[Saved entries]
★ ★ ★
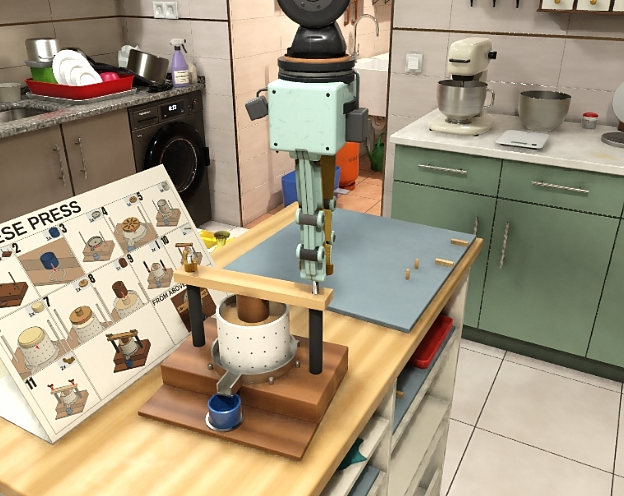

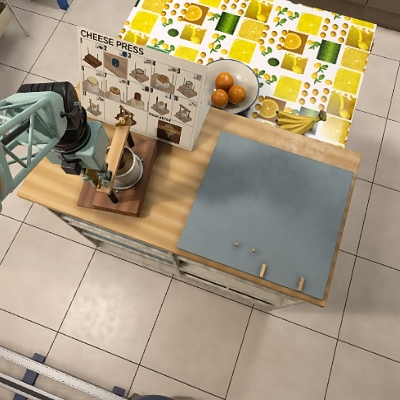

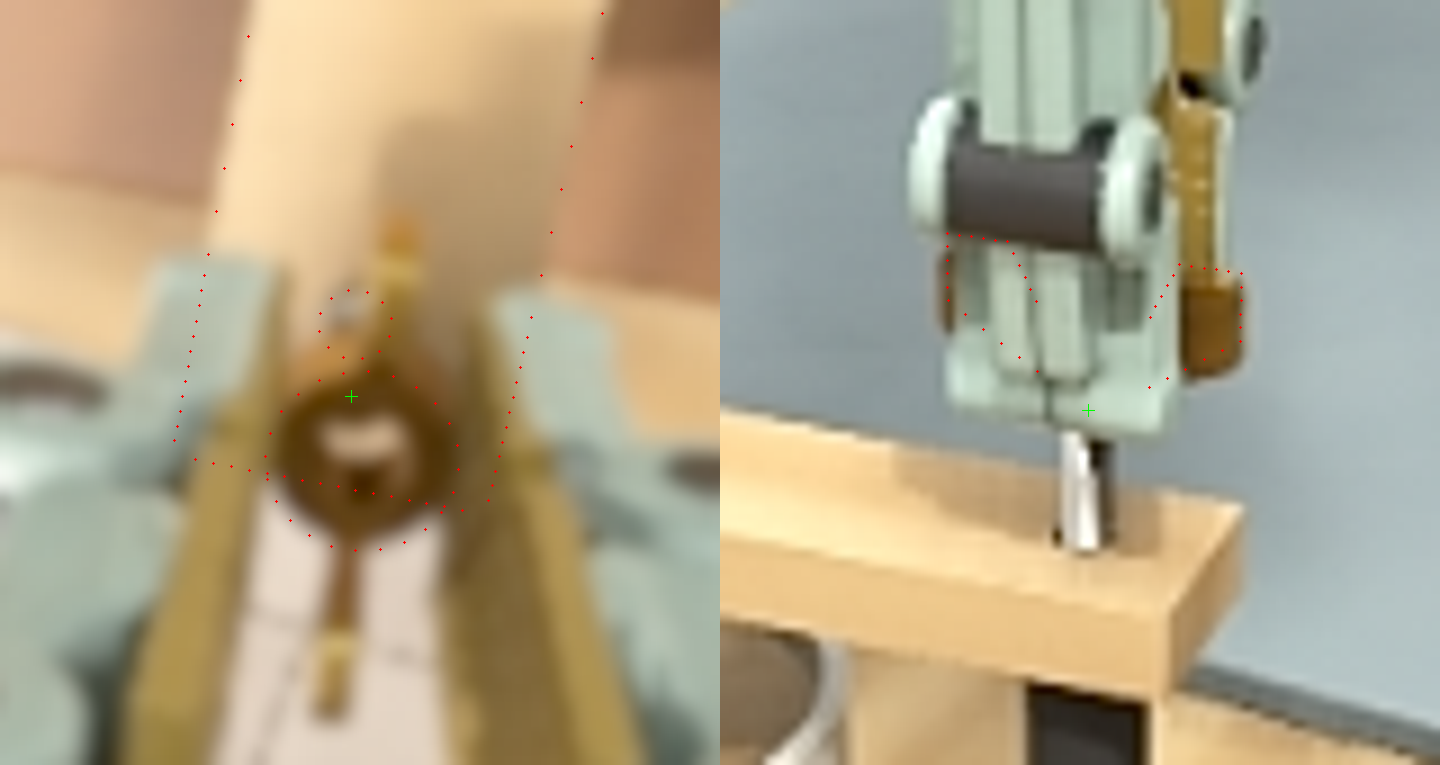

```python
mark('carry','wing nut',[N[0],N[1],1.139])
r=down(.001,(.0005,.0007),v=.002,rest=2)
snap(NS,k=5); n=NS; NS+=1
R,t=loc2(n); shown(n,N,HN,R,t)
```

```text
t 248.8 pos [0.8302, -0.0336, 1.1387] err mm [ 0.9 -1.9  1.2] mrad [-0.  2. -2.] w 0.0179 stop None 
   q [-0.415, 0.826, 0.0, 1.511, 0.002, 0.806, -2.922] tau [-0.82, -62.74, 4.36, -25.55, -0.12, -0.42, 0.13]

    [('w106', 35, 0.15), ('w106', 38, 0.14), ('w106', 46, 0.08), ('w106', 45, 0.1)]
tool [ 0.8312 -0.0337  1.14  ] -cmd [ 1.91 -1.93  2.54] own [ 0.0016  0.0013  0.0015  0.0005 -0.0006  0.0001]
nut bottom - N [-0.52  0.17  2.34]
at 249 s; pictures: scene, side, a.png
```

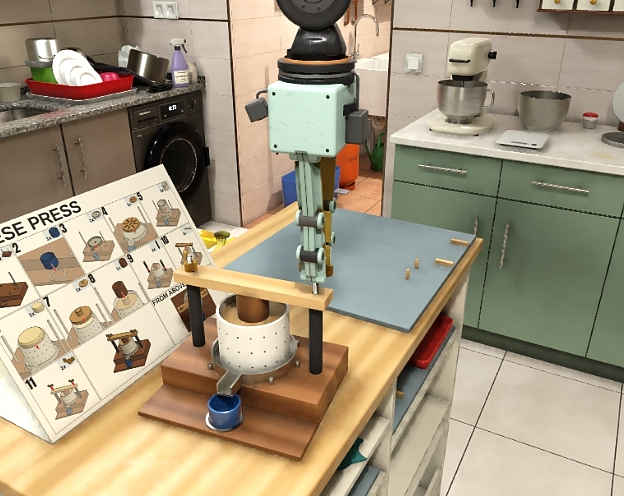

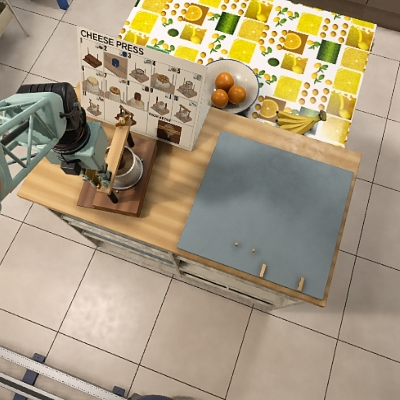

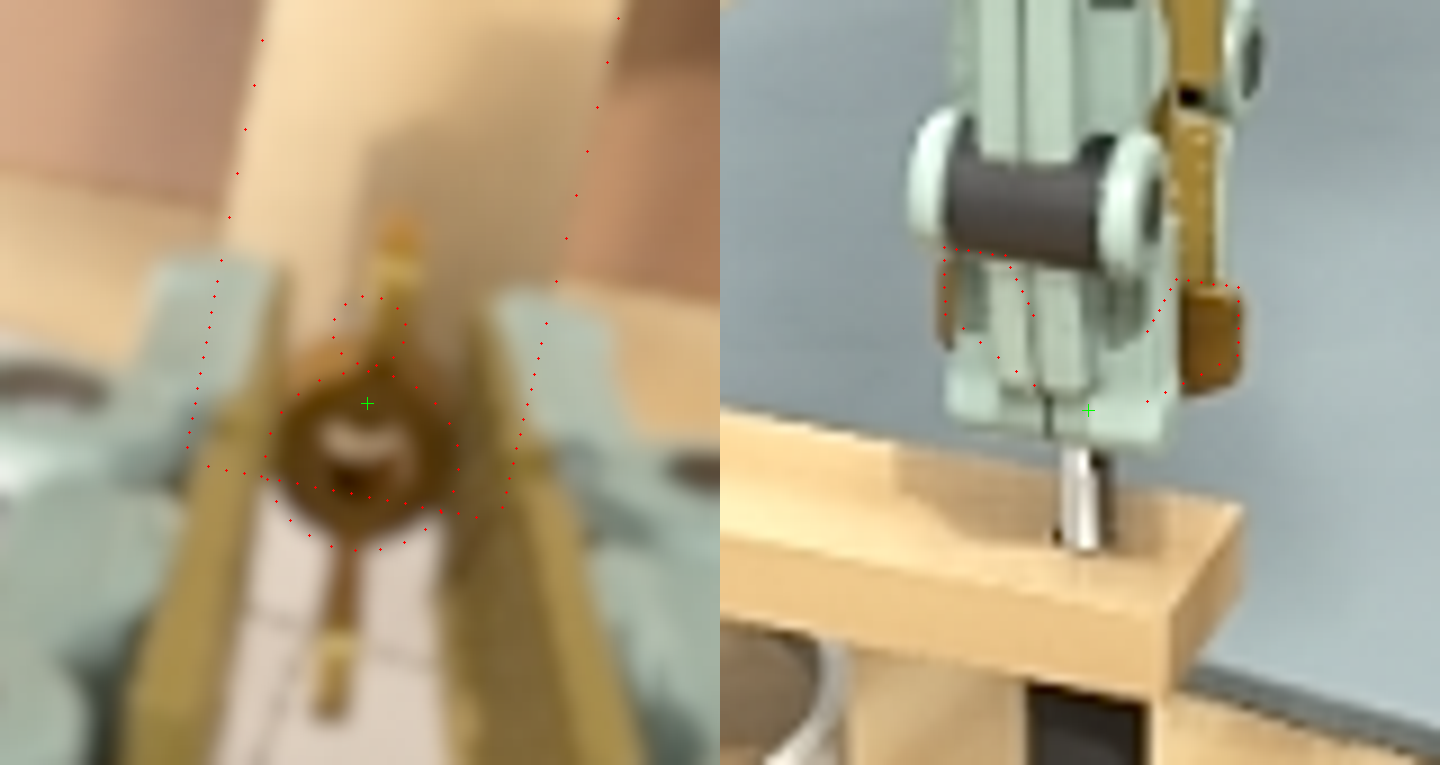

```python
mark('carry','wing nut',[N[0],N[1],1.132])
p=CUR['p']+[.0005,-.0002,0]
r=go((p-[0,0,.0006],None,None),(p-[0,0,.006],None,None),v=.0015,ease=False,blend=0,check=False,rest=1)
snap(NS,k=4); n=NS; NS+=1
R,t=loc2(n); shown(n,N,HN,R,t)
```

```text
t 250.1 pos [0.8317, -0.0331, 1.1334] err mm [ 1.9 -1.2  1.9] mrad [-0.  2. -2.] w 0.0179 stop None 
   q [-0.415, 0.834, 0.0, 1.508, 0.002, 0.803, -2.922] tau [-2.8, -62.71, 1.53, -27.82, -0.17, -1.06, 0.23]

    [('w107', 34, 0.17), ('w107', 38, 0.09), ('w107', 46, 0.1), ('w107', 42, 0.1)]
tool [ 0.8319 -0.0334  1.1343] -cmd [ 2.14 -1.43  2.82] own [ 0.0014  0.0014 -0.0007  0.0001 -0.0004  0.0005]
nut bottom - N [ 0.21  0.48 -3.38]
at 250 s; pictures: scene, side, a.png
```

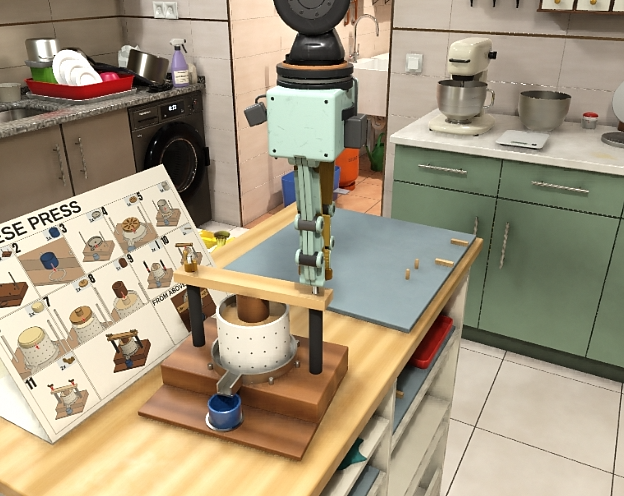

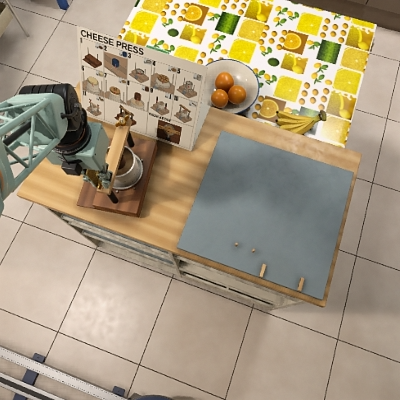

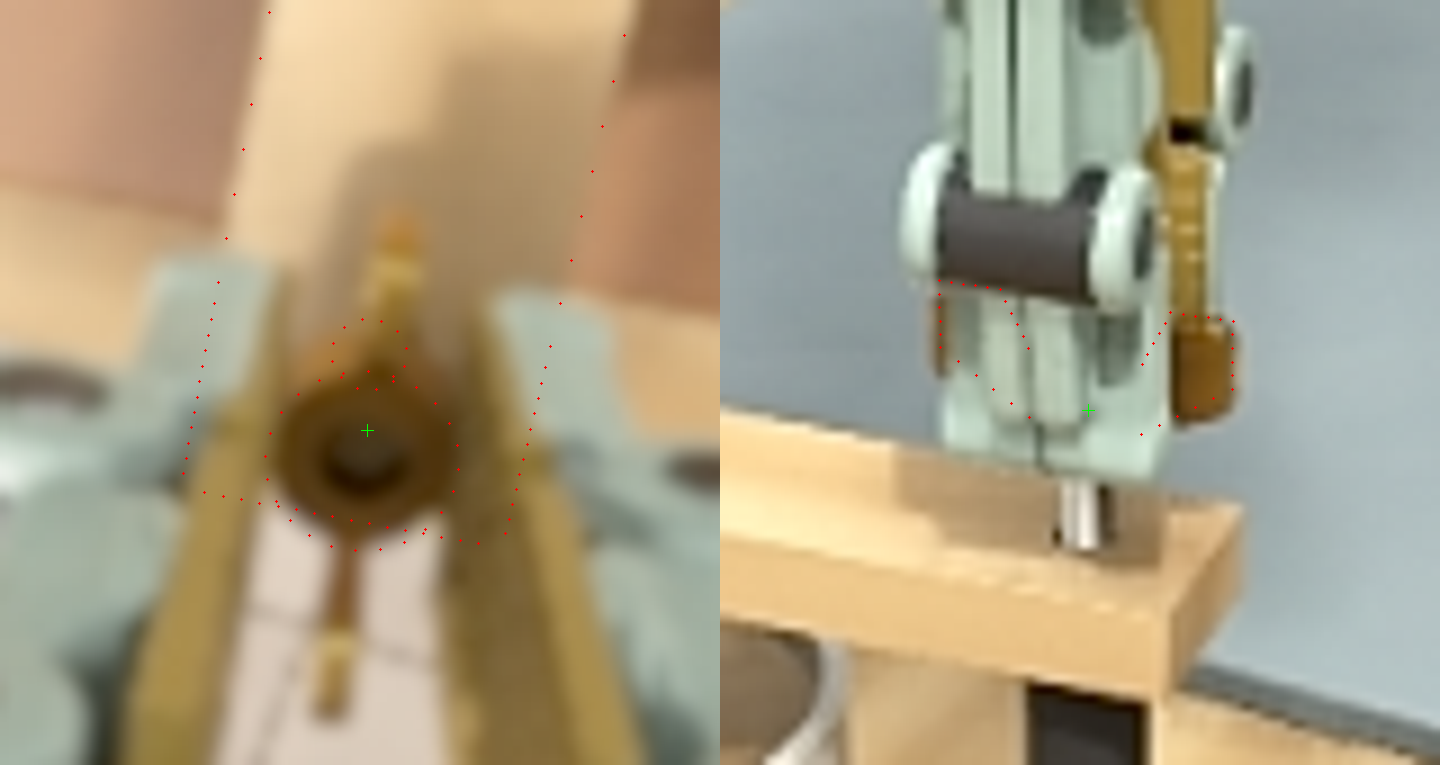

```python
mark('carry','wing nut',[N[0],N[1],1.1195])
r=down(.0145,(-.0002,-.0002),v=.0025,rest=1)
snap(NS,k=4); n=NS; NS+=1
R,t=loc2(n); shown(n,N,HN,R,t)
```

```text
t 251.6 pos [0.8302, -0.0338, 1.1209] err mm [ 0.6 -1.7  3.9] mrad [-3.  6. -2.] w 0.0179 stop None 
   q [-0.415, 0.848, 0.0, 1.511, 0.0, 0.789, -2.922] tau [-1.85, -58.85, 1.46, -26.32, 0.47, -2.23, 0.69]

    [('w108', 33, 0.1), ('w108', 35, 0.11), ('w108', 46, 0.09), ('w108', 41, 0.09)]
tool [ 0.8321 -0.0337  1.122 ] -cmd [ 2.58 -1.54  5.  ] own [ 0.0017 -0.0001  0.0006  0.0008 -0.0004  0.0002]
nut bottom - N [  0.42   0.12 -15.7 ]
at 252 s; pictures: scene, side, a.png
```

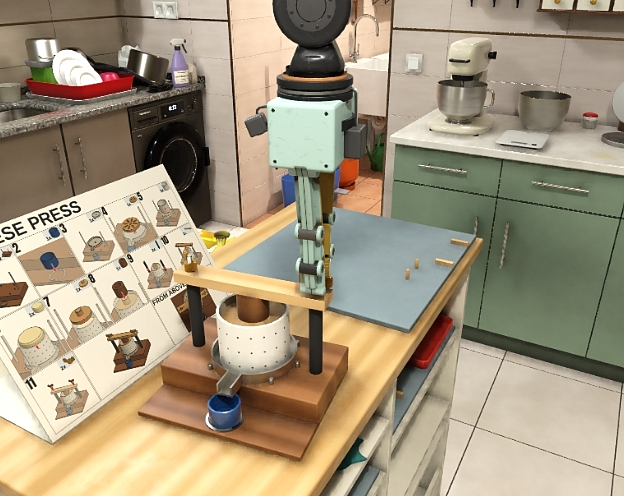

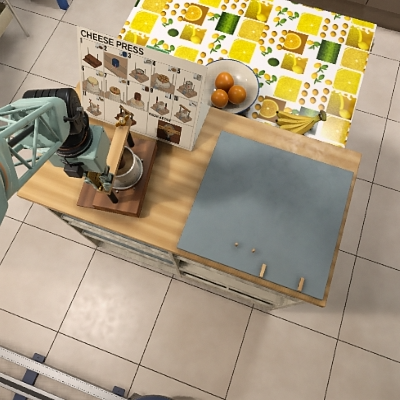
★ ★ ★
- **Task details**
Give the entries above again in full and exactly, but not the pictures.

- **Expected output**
```python
mark('carry','wing nut',[N[0],N[1],1.139])
r=down(.001,(.0005,.0007),v=.002,rest=2)
snap(NS,k=5); n=NS; NS+=1
R,t=loc2(n); shown(n,N,HN,R,t)
```

```text
t 248.8 pos [0.8302, -0.0336, 1.1387] err mm [ 0.9 -1.9  1.2] mrad [-0.  2. -2.] w 0.0179 stop None 
   q [-0.415, 0.826, 0.0, 1.511, 0.002, 0.806, -2.922] tau [-0.82, -62.74, 4.36, -25.55, -0.12, -0.42, 0.13]

    [('w106', 35, 0.15), ('w106', 38, 0.14), ('w106', 46, 0.08), ('w106', 45, 0.1)]
tool [ 0.8312 -0.0337  1.14  ] -cmd [ 1.91 -1.93  2.54] own [ 0.0016  0.0013  0.0015  0.0005 -0.0006  0.0001]
nut bottom - N [-0.52  0.17  2.34]
at 249 s; pictures: scene, side, a.png
```




```python
mark('carry','wing nut',[N[0],N[1],1.132])
p=CUR['p']+[.0005,-.0002,0]
r=go((p-[0,0,.0006],None,None),(p-[0,0,.006],None,None),v=.0015,ease=False,blend=0,check=False,rest=1)
snap(NS,k=4); n=NS; NS+=1
R,t=loc2(n); shown(n,N,HN,R,t)
```

```text
t 250.1 pos [0.8317, -0.0331, 1.1334] err mm [ 1.9 -1.2  1.9] mrad [-0.  2. -2.] w 0.0179 stop None 
   q [-0.415, 0.834, 0.0, 1.508, 0.002, 0.803, -2.922] tau [-2.8, -62.71, 1.53, -27.82, -0.17, -1.06, 0.23]

    [('w107', 34, 0.17), ('w107', 38, 0.09), ('w107', 46, 0.1), ('w107', 42, 0.1)]
tool [ 0.8319 -0.0334  1.1343] -cmd [ 2.14 -1.43  2.82] own [ 0.0014  0.0014 -0.0007  0.0001 -0.0004  0.0005]
nut bottom - N [ 0.21  0.48 -3.38]
at 250 s; pictures: scene, side, a.png
```




```python
mark('carry','wing nut',[N[0],N[1],1.1195])
r=down(.0145,(-.0002,-.0002),v=.0025,rest=1)
snap(NS,k=4); n=NS; NS+=1
R,t=loc2(n); shown(n,N,HN,R,t)
```

```text
t 251.6 pos [0.8302, -0.0338, 1.1209] err mm [ 0.6 -1.7  3.9] mrad [-3.  6. -2.] w 0.0179 stop None 
   q [-0.415, 0.848, 0.0, 1.511, 0.0, 0.789, -2.922] tau [-1.85, -58.85, 1.46, -26.32, 0.47, -2.23, 0.69]

    [('w108', 33, 0.1), ('w108', 35, 0.11), ('w108', 46, 0.09), ('w108', 41, 0.09)]
tool [ 0.8321 -0.0337  1.122 ] -cmd [ 2.58 -1.54  5.  ] own [ 0.0017 -0.0001  0.0006  0.0008 -0.0004  0.0002]
nut bottom - N [  0.42   0.12 -15.7 ]
at 252 s; pictures: scene, side, a.png
```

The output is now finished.